Dive Brief:
- Kroger’s identical sales excluding fuel increased 1% during the first quarter of fiscal 2026, led by strong digital, fresh and private label sales, CEO Greg Foran said during an earnings call on Thursday morning. Overall sales were up about 2% compared with the same period a year ago, to $46.1 billion, while operating profit was up more than 6%.
- The grocer’s e-commerce operations turned a profit for the first time during Q1, Foran said.
- Kroger expects e-commerce profitability to continue expanding and is depending on that trend “to become a larger contributor to margin expansion over time,” CFO David Kennerley said during the call.
Dive Insight:
Kroger executives cast the company’s online operations as a particular source of strength. Digital sales grew 19% year over year during the quarter, led by delivery, and the company drew a “record number” of new households to its e-commerce business, Foran said during the call
In addition, orders delivered in less than an hour represented about half of the company’s e-commerce growth during the quarter, according to Kennerley.
Digital sales growth helped propel Kroger’s retail media business, which grew more than 20% in Q1. Kroger includes sales from its retail media operations when computing e-commerce performance.
While Kroger’s digital business soared in Q1, the company’s identical-store sales performance was down markedly from the same period in fiscal 2025, when the company recorded sales growth of 3.2%. Kennerley noted that Kroger absorbed a 130-basis-point hit to its identical sales during its most recent quarter because of changes in how the federal government pays for certain prescription drugs — a factor that has also impacted other grocers. The accelerating shift from brand name to generic medications took a bite out of Kroger’s performance in Q1 as well, Kennerley said.
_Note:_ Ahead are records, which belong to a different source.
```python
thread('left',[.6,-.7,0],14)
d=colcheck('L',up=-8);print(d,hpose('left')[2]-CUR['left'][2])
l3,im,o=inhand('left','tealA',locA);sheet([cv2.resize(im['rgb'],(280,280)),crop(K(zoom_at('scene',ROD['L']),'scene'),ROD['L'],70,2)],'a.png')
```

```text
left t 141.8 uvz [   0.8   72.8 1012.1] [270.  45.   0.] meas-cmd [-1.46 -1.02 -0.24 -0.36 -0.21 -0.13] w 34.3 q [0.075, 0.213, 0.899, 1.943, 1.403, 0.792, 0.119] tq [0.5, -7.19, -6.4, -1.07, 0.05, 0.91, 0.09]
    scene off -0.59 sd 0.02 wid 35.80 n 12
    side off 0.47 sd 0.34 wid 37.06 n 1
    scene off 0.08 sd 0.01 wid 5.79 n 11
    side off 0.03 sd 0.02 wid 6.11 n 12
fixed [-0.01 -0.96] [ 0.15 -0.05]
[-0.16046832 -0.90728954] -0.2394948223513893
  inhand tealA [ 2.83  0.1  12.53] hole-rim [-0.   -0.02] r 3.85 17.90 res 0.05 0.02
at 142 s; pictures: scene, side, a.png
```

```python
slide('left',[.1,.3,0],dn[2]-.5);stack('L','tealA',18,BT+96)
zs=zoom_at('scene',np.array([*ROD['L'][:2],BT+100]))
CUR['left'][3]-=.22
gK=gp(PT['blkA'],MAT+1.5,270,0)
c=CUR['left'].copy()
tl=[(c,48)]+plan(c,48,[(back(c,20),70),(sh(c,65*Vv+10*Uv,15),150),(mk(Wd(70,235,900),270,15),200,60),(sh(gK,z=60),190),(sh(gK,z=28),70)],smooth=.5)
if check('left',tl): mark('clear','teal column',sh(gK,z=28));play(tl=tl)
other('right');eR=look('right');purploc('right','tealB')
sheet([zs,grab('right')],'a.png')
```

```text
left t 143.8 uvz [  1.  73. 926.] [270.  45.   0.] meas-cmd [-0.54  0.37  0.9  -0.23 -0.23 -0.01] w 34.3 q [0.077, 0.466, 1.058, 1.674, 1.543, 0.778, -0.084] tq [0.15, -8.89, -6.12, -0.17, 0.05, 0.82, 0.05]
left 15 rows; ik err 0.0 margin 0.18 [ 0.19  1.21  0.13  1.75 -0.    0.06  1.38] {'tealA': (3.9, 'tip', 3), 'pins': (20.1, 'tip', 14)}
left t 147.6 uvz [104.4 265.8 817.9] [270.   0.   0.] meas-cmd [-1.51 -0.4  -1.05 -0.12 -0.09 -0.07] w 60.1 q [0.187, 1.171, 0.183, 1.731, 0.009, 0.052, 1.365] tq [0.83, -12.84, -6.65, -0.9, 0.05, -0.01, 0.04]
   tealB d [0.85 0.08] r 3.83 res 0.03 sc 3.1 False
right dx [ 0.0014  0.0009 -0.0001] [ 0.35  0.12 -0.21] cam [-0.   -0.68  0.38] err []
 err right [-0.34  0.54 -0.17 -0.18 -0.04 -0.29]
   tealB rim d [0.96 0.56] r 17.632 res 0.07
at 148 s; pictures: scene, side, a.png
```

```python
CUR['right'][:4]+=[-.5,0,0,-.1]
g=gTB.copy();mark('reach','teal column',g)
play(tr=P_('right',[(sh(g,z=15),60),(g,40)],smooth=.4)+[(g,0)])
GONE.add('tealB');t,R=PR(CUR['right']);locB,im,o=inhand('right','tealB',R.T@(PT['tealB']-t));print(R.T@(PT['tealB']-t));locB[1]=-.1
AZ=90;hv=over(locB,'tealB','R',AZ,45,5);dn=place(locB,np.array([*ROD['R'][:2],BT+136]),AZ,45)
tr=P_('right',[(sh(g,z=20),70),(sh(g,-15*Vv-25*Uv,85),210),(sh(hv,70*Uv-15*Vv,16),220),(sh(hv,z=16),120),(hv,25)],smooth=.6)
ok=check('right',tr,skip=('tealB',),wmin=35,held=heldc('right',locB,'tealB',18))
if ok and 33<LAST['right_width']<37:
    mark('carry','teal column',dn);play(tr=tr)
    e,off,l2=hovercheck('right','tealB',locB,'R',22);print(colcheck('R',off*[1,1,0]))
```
Foran emphasized during the call that improving store operations must be a key priority for Kroger, observing that the company needs “to move faster, make decisions more quickly, and get more out of the assets and the talent we already have.”
Asked during the call about store performance, Foran said he thinks that approximately 60% of the company’s locations need to improve their results. “The gap between our best stores and the rest of the fleet needs to improve, and closing it is one of our biggest near-term opportunities,” he said.
Foran suggested, however, that stores can make meaningful changes to their operations relatively quickly.
“I was in a store the other weekend. It wasn’t in great shape, it had been running negative comp sales, and in the space of basically some hard work over the day by the team, they turned it into some reasonably healthy positive comps,” he said. “So it makes a difference when you run a good store.”
Foran also said Kroger has not expanded its store fleet quickly enough, putting it at a disadvantage compared with other grocery chains. “Competitors have continued to grow their footprint while we stepped back,” he said. “Our existing footprint is one of our strongest assets, but standing still in store growth means standing still in market share.”
Foran noted Kroger’s value proposition is too hard for shoppers to grasp and made clear that the company will take steps to change that.
“We need to be more competitive, more consistent, and easier for customers to understand,” said Foran.
Kroger reaffirmed its guidance for fiscal 2026, which calls for identical sales to come in between 1% and 2%.
Foran, a former Walmart U.S. executive who arrived at Kroger in February, has brought much-needed urgency to the company as it seeks to improve its performance, GlobalData Retail managing director Neil Saunders said in comments sent by email.
“New management under Greg Foran has clearly identified some of the problems and is using more urgent language to suggest Kroger needs to get back to being a best-in-class grocer across multiple dimensions,” Saunders wrote. “We believe this is a critical shift. For too long, Kroger has felt complacent and process-driven rather than customer-led and commercially aggressive.”
Catherine Douglas Moran contributed reporting.